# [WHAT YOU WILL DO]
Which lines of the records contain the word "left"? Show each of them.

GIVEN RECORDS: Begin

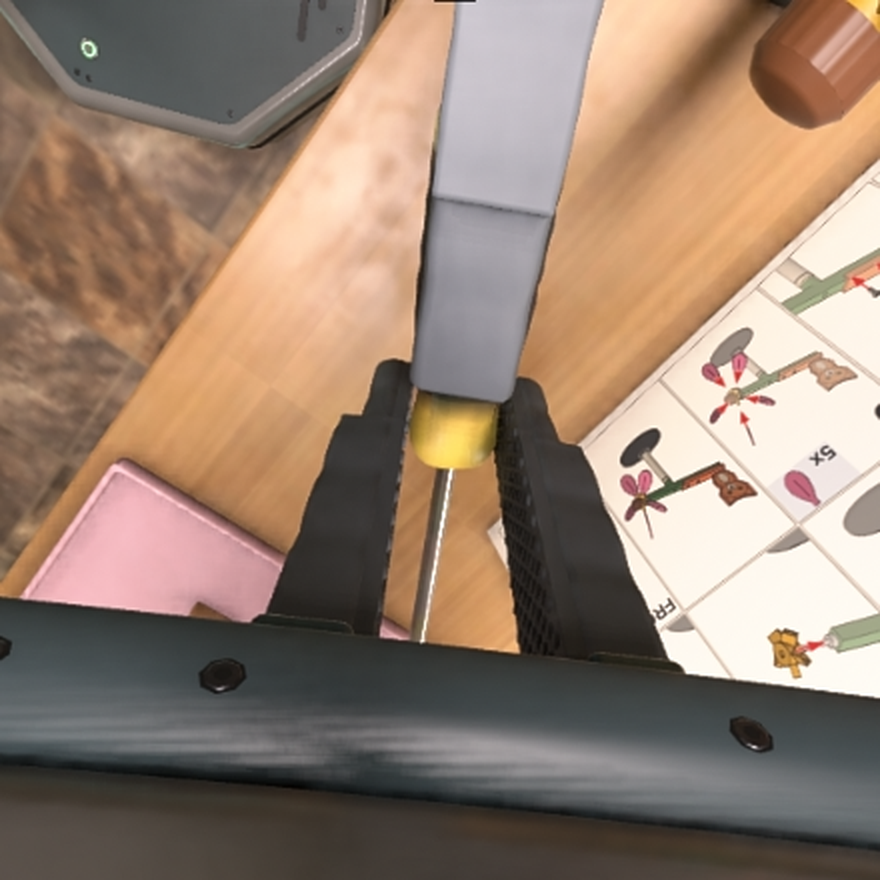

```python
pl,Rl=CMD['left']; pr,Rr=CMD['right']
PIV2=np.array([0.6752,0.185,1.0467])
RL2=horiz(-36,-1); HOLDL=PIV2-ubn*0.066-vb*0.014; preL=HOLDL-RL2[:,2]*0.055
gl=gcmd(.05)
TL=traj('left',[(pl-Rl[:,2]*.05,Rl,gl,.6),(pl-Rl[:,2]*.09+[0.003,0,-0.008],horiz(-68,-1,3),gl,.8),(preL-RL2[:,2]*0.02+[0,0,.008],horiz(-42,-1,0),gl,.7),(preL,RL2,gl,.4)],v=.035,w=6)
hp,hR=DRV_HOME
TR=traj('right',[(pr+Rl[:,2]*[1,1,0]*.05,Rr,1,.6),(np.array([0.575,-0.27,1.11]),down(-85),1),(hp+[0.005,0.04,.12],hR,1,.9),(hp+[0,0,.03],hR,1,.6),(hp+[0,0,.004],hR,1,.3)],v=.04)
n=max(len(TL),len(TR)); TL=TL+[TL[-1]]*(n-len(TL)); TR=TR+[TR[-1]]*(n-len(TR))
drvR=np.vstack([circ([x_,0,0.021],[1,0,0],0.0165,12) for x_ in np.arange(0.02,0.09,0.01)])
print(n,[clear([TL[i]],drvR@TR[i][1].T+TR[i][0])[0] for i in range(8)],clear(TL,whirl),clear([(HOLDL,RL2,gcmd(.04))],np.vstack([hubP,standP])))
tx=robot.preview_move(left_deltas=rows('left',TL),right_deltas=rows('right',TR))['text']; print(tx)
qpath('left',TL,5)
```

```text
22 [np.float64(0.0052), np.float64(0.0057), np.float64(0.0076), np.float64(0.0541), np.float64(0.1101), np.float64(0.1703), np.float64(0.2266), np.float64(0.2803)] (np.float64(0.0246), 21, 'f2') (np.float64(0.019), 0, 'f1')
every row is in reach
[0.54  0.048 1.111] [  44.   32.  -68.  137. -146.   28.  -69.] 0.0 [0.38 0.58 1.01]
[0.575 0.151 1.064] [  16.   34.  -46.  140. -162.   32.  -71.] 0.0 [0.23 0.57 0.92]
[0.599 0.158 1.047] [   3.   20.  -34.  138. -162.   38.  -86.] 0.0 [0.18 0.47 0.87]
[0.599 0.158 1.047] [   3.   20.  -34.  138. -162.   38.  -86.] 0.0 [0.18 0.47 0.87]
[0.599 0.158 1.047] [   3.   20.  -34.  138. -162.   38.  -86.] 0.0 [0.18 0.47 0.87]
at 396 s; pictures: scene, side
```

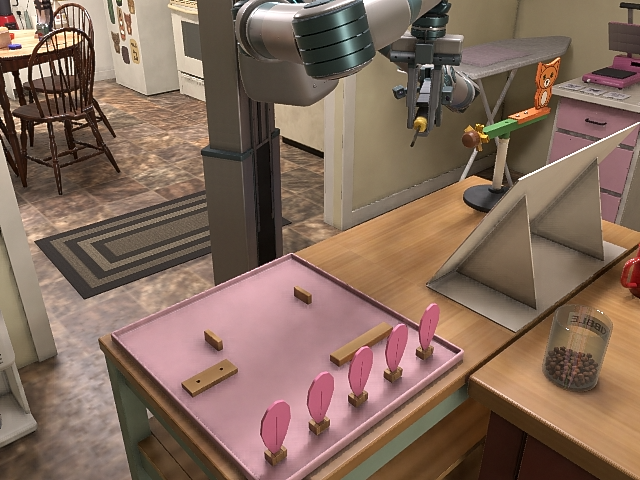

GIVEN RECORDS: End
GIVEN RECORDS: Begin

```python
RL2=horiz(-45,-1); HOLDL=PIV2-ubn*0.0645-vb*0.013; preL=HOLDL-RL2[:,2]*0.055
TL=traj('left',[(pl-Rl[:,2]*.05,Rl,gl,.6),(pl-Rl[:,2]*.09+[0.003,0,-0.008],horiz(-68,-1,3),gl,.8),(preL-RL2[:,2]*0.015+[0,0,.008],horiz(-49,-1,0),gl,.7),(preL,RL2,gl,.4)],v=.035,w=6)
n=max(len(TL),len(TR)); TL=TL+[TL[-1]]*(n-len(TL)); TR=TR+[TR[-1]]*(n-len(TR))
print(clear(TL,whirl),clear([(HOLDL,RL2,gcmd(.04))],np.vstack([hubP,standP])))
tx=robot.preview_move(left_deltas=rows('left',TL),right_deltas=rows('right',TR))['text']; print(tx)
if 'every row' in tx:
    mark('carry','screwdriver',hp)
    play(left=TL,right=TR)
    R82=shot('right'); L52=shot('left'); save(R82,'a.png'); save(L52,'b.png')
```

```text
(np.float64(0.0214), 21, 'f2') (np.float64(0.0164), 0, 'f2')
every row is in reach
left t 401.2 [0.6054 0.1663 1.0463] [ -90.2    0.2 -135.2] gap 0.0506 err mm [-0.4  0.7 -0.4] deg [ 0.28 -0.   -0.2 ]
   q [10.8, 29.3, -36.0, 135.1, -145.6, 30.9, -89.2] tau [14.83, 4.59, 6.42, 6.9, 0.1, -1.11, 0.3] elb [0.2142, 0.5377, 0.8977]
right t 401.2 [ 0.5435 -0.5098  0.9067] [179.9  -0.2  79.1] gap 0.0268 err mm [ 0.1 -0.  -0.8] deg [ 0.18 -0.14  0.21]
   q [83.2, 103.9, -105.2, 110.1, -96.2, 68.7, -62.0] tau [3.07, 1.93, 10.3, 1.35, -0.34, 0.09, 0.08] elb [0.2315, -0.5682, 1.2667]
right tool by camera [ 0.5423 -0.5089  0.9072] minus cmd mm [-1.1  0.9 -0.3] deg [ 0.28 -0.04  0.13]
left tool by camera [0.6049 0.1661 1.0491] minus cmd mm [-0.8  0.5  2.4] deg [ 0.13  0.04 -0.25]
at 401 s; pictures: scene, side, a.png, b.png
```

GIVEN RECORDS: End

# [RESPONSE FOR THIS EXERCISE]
pl,Rl=CMD['left']; pr,Rr=CMD['right']
TL=traj('left',[(pl-Rl[:,2]*.05,Rl,gl,.6),(pl-Rl[:,2]*.09+[0.003,0,-0.008],horiz(-68,-1,3),gl,.8),(preL-RL2[:,2]*0.02+[0,0,.008],horiz(-42,-1,0),gl,.7),(preL,RL2,gl,.4)],v=.035,w=6)
tx=robot.preview_move(left_deltas=rows('left',TL),right_deltas=rows('right',TR))['text']; print(tx)
qpath('left',TL,5)
TL=traj('left',[(pl-Rl[:,2]*.05,Rl,gl,.6),(pl-Rl[:,2]*.09+[0.003,0,-0.008],horiz(-68,-1,3),gl,.8),(preL-RL2[:,2]*0.015+[0,0,.008],horiz(-49,-1,0),gl,.7),(preL,RL2,gl,.4)],v=.035,w=6)
tx=robot.preview_move(left_deltas=rows('left',TL),right_deltas=rows('right',TR))['text']; print(tx)
    play(left=TL,right=TR)
    R82=shot('right'); L52=shot('left'); save(R82,'a.png'); save(L52,'b.png')
left t 401.2 [0.6054 0.1663 1.0463] [ -90.2    0.2 -135.2] gap 0.0506 err mm [-0.4  0.7 -0.4] deg [ 0.28 -0.   -0.2 ]
left tool by camera [0.6049 0.1661 1.0491] minus cmd mm [-0.8  0.5  2.4] deg [ 0.13  0.04 -0.25]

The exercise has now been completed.